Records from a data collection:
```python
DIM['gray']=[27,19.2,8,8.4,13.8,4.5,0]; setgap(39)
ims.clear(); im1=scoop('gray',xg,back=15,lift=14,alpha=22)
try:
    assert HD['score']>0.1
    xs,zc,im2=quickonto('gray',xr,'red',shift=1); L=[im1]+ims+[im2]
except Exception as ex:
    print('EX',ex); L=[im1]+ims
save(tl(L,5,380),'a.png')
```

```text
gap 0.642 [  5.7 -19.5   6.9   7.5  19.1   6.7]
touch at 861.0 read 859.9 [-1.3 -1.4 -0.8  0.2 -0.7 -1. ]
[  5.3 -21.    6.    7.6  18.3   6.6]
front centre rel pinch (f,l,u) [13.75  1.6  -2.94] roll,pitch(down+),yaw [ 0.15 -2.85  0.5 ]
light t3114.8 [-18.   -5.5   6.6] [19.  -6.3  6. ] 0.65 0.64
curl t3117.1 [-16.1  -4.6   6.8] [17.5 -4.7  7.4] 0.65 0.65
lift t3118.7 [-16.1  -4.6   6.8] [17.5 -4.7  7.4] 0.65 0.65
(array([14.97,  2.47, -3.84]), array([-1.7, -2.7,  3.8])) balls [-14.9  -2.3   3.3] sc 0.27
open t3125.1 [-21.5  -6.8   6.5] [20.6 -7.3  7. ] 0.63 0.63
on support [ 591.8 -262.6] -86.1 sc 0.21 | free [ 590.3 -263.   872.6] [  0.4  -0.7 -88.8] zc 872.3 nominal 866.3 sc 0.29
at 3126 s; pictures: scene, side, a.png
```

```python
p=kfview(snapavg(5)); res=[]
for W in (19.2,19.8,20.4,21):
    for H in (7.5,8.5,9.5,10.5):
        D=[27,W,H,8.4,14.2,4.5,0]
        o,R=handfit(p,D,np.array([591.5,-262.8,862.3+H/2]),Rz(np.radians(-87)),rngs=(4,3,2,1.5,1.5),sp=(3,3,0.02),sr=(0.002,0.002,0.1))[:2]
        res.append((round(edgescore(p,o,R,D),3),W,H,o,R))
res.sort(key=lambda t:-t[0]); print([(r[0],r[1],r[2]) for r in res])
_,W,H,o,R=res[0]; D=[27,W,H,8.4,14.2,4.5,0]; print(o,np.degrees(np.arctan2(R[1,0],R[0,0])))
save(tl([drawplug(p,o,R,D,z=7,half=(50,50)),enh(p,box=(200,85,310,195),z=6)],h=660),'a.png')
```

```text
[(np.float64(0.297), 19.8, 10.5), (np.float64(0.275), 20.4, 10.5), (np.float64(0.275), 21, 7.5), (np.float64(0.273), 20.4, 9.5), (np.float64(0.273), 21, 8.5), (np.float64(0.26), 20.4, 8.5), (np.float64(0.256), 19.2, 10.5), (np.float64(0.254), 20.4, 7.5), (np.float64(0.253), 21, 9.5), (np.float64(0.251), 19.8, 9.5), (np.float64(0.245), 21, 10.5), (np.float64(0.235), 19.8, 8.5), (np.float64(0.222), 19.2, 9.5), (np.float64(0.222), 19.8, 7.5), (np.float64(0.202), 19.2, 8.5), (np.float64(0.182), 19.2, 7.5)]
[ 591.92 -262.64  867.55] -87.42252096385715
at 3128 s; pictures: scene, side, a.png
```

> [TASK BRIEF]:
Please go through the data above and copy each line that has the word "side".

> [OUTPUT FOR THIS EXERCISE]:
at 3126 s; pictures: scene, side, a.png
at 3128 s; pictures: scene, side, a.png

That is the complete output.